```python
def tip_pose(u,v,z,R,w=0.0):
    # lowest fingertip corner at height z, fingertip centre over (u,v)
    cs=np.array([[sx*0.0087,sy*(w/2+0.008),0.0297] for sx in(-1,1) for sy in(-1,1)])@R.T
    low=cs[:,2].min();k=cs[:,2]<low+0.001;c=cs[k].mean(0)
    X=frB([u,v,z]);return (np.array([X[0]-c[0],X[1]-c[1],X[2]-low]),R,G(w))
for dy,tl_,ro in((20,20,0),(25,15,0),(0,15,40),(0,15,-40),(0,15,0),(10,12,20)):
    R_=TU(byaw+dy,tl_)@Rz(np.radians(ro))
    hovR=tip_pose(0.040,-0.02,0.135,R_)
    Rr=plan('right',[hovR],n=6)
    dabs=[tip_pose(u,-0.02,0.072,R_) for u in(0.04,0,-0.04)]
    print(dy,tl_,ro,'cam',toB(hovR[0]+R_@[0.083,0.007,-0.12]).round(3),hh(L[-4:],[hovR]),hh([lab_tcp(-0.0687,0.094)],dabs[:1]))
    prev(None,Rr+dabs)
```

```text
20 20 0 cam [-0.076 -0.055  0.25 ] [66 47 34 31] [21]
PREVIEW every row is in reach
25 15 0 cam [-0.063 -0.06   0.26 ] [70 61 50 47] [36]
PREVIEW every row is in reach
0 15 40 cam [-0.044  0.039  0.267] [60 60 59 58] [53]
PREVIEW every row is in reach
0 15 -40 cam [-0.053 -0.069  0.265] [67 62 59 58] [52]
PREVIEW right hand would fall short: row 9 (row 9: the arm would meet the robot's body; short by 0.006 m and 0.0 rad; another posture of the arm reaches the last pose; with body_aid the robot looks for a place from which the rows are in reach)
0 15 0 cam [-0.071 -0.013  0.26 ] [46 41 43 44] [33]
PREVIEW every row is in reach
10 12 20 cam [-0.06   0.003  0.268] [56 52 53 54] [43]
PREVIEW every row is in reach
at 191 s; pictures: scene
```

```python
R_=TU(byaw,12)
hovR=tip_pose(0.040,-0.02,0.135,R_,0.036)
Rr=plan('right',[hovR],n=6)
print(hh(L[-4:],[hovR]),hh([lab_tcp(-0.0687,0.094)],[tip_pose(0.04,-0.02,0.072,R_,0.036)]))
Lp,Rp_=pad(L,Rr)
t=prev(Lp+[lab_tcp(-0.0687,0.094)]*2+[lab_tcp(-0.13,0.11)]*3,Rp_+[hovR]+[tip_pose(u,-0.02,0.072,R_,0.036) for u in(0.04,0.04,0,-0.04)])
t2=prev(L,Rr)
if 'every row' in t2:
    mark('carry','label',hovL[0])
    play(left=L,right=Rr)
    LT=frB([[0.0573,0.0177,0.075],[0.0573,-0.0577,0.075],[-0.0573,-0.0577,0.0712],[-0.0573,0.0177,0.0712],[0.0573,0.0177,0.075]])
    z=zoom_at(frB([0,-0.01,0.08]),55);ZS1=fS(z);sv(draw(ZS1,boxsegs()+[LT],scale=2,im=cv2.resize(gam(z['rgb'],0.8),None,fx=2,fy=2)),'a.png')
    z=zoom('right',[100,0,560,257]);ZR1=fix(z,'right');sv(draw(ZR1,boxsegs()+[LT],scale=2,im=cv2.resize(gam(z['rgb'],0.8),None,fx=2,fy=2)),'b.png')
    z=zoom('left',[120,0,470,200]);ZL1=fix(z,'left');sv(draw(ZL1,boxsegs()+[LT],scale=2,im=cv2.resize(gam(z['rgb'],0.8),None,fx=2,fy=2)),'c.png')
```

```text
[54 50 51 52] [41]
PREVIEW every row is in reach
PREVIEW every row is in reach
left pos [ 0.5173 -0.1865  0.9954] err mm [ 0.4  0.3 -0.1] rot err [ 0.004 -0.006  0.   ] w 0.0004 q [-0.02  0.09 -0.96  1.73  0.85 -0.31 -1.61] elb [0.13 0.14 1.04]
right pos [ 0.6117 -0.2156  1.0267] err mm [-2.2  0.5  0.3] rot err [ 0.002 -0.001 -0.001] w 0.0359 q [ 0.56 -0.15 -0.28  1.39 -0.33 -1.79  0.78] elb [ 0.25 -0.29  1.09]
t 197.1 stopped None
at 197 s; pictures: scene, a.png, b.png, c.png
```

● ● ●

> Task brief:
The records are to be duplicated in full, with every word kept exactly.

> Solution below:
```python
def tip_pose(u,v,z,R,w=0.0):
    # lowest fingertip corner at height z, fingertip centre over (u,v)
    cs=np.array([[sx*0.0087,sy*(w/2+0.008),0.0297] for sx in(-1,1) for sy in(-1,1)])@R.T
    low=cs[:,2].min();k=cs[:,2]<low+0.001;c=cs[k].mean(0)
    X=frB([u,v,z]);return (np.array([X[0]-c[0],X[1]-c[1],X[2]-low]),R,G(w))
for dy,tl_,ro in((20,20,0),(25,15,0),(0,15,40),(0,15,-40),(0,15,0),(10,12,20)):
    R_=TU(byaw+dy,tl_)@Rz(np.radians(ro))
    hovR=tip_pose(0.040,-0.02,0.135,R_)
    Rr=plan('right',[hovR],n=6)
    dabs=[tip_pose(u,-0.02,0.072,R_) for u in(0.04,0,-0.04)]
    print(dy,tl_,ro,'cam',toB(hovR[0]+R_@[0.083,0.007,-0.12]).round(3),hh(L[-4:],[hovR]),hh([lab_tcp(-0.0687,0.094)],dabs[:1]))
    prev(None,Rr+dabs)
```

```text
20 20 0 cam [-0.076 -0.055  0.25 ] [66 47 34 31] [21]
PREVIEW every row is in reach
25 15 0 cam [-0.063 -0.06   0.26 ] [70 61 50 47] [36]
PREVIEW every row is in reach
0 15 40 cam [-0.044  0.039  0.267] [60 60 59 58] [53]
PREVIEW every row is in reach
0 15 -40 cam [-0.053 -0.069  0.265] [67 62 59 58] [52]
PREVIEW right hand would fall short: row 9 (row 9: the arm would meet the robot's body; short by 0.006 m and 0.0 rad; another posture of the arm reaches the last pose; with body_aid the robot looks for a place from which the rows are in reach)
0 15 0 cam [-0.071 -0.013  0.26 ] [46 41 43 44] [33]
PREVIEW every row is in reach
10 12 20 cam [-0.06   0.003  0.268] [56 52 53 54] [43]
PREVIEW every row is in reach
at 191 s; pictures: scene
```

```python
R_=TU(byaw,12)
hovR=tip_pose(0.040,-0.02,0.135,R_,0.036)
Rr=plan('right',[hovR],n=6)
print(hh(L[-4:],[hovR]),hh([lab_tcp(-0.0687,0.094)],[tip_pose(0.04,-0.02,0.072,R_,0.036)]))
Lp,Rp_=pad(L,Rr)
t=prev(Lp+[lab_tcp(-0.0687,0.094)]*2+[lab_tcp(-0.13,0.11)]*3,Rp_+[hovR]+[tip_pose(u,-0.02,0.072,R_,0.036) for u in(0.04,0.04,0,-0.04)])
t2=prev(L,Rr)
if 'every row' in t2:
    mark('carry','label',hovL[0])
    play(left=L,right=Rr)
    LT=frB([[0.0573,0.0177,0.075],[0.0573,-0.0577,0.075],[-0.0573,-0.0577,0.0712],[-0.0573,0.0177,0.0712],[0.0573,0.0177,0.075]])
    z=zoom_at(frB([0,-0.01,0.08]),55);ZS1=fS(z);sv(draw(ZS1,boxsegs()+[LT],scale=2,im=cv2.resize(gam(z['rgb'],0.8),None,fx=2,fy=2)),'a.png')
    z=zoom('right',[100,0,560,257]);ZR1=fix(z,'right');sv(draw(ZR1,boxsegs()+[LT],scale=2,im=cv2.resize(gam(z['rgb'],0.8),None,fx=2,fy=2)),'b.png')
    z=zoom('left',[120,0,470,200]);ZL1=fix(z,'left');sv(draw(ZL1,boxsegs()+[LT],scale=2,im=cv2.resize(gam(z['rgb'],0.8),None,fx=2,fy=2)),'c.png')
```

```text
[54 50 51 52] [41]
PREVIEW every row is in reach
PREVIEW every row is in reach
left pos [ 0.5173 -0.1865  0.9954] err mm [ 0.4  0.3 -0.1] rot err [ 0.004 -0.006  0.   ] w 0.0004 q [-0.02  0.09 -0.96  1.73  0.85 -0.31 -1.61] elb [0.13 0.14 1.04]
right pos [ 0.6117 -0.2156  1.0267] err mm [-2.2  0.5  0.3] rot err [ 0.002 -0.001 -0.001] w 0.0359 q [ 0.56 -0.15 -0.28  1.39 -0.33 -1.79  0.78] elb [ 0.25 -0.29  1.09]
t 197.1 stopped None
at 197 s; pictures: scene, a.png, b.png, c.png
```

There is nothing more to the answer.